Ich war mir immer noch nicht klar, ob Lieutenant Mariss eigentlich meine Akte gelesen hatte, oder überhaupt wusste, dass ich in Zukunft unter ihr dienen soll. Mir war zwar immer noch nicht klar, was von meiner Zeit auf der Phoenix alles in der Akte gelandet war, aber sicherlich war dort vermerkt, dass ich schon einiges gesehen hatte. Es wunderte mich nicht, dass ich mit der Zahl meiner getöteten Gorn hier alles andere als punkten würde, doch konnte ich behaupten, selbst schon einmal eine Abteilung geleitet zu haben. Es war rein vom Verwaltungsaufwand natürlich weniger Arbeit, bei kleinerer Abteilungsgröße, doch die Prinzipien sind die gleichen. Und eigentlich wollte ich auch garnicht wissen, wie sich dieser Posten auf einem Schiff dieser Größe anfühlte. Die Britannia hatte eine vergleichsweise große wissenschaftliche Abteilung gegenüber einer Wyture-Klasse, und die Labors, so hatte ich gelesen, gestalteten sich auch großzügiger.

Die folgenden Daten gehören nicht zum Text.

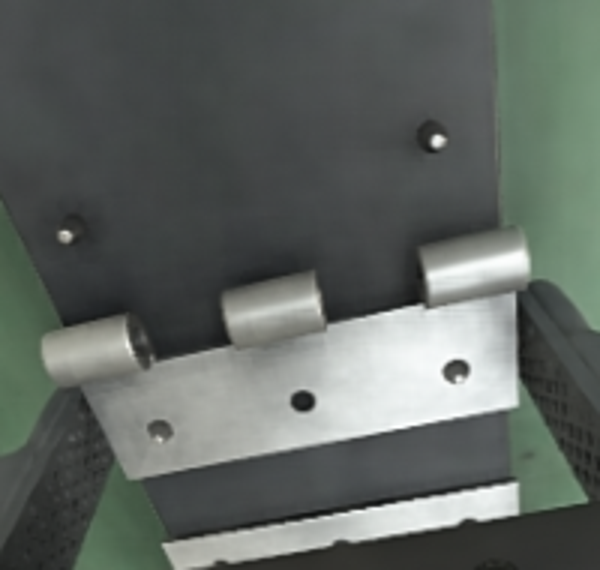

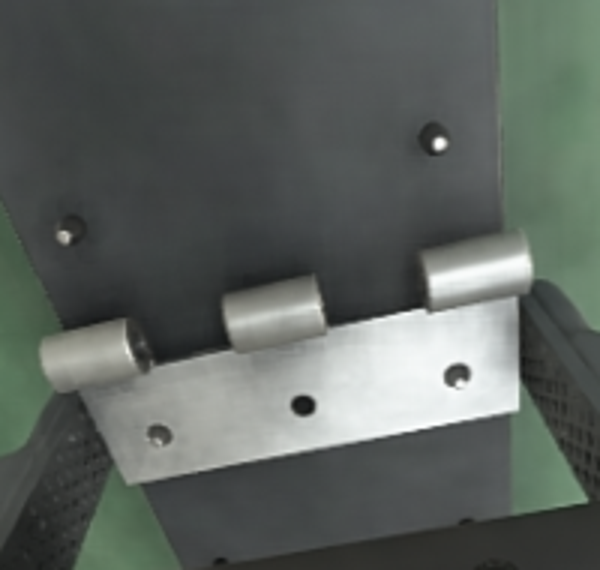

"Wir sind gerade damit beschäftigt, das Kartenmaterial für unsere Reise zu prüfen.", sagte die brünette Offizierin mir, während sie an einem größeren PADD arbeitete. Ein anderer Kollege bediente die Hauptkonsole der Astrometrie, und dennoch war ich überrascht zu sehen, dass das Panorama-Display keinen Kurs darstellte. Ich nickte beiläufig, und fragte mich in diesem Moment, warum ich eigentlich hier war. Die große Konsole war besetzt, PADD hatte man mir noch keines in die Hand gedrückt, und im Umkreis schien es wenig zu tun zu geben. "Sein Sie so gut, und besorgen sie uns drei Kaffee.", hörte ich den Lieutenant mit rotbraunen Haaren beiläufig sagen, bevor sie sich dem Kollegen zuwandte, und Parameter mit ihm besprach. "Aye, Ma'am", kommentierte ich nur, und verließ die Astrometrie wieder. Nun war ich also zur Flotte gegangen, um Kaffee zu holen, dachte ich mir, und dann erinnerte ich mich an meinen alten Posten zurück. Weniger wäre angenehm gewesen, dachte ich mir, doch das hier hatte mich doch auf dem falschen Fuß erwischt.